Mi è capitato qualche tempo fa di imbattermi in uno splendido cortometraggio del regista J. Weigel, i 20 minuti meglio spesi della mia vita.
Sto parlando de “Il Circo della Farfalla” che racconta la storia di Will interpretato da Nick Vujicic, l’uomo senza arti nella finizione filmica così come nella vita reale.
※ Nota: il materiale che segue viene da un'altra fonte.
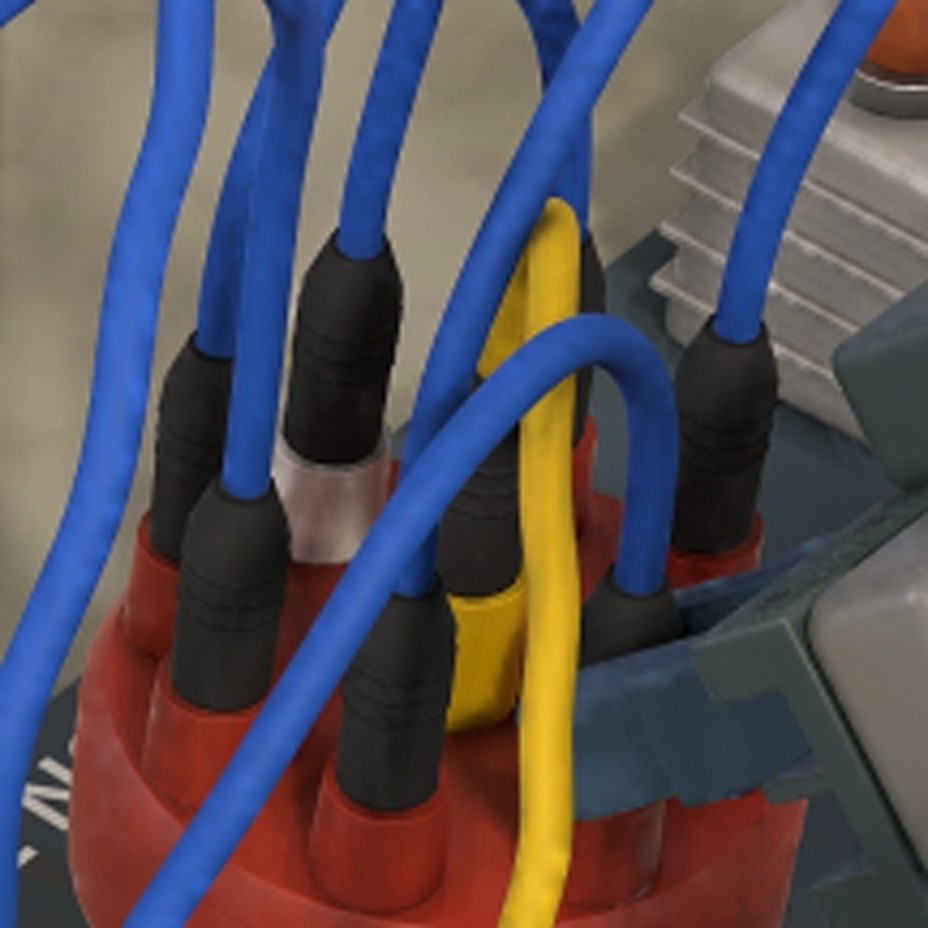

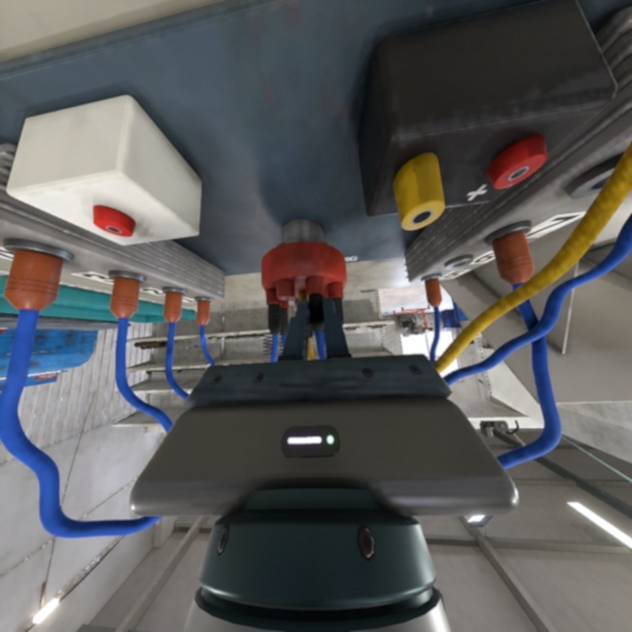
Nick Vujicic nasce a Melbourne, Australia, con una rara malattia genetica, la Tetramelia, che lo costringe ad una vita priva di arti, di entrambe le braccia ed entrambe le gambe ad esclusione di due piccoli piedi.
A causa del suo handicap inizialmente Nick non può frequentare la scuola tradizionale (così come prevede la legge australiana), ma la legge cambia e Nick è uno dei primi disabili a frequentare la scuola normale.
A otto anni, schiacciato dalla depressione data dalla sua condizione, decide di suicidarsi annegando in una vasca da bagno.
Sopravvissuto al tentativo inizia a pensare al senso della sua condizione e a “sfruttarla”.
Impara a scrivere, a muoversi e a vivere una vita normale utilizzando principalmente i piedi, a 17 anni fonda la associazione non-profit “Life Without Limbs”, si laurea in economia e scrive il libro “Senza braccia, senza gambe, senza preoccupazioni”.
Nel film interpreta Will, “una perversione della natura, un uomo – se cosi si può dire- a cui Dio stesso ha voltato le spalle””, in mostra tra i fenomeni da baraccone nel padiglione delle mostruosità umane ed esposto alla perfidia degli spettatori, ai pregiudizi e alla crudeltà del pettegolezzo.
E’ proprio in questo momento, in cui la sua dignità di persona si annichilisce pian piano e in cui, giorno per giorno, si convince di essere un non-uomo, un progetto non riuscito, che incontra Méndez, proprietario del Circo della Farfalla, che vede Will con occhi diversi e che gli insegna che “Ciò di cui ha bisogno questo mondo è un po’ di stupore”.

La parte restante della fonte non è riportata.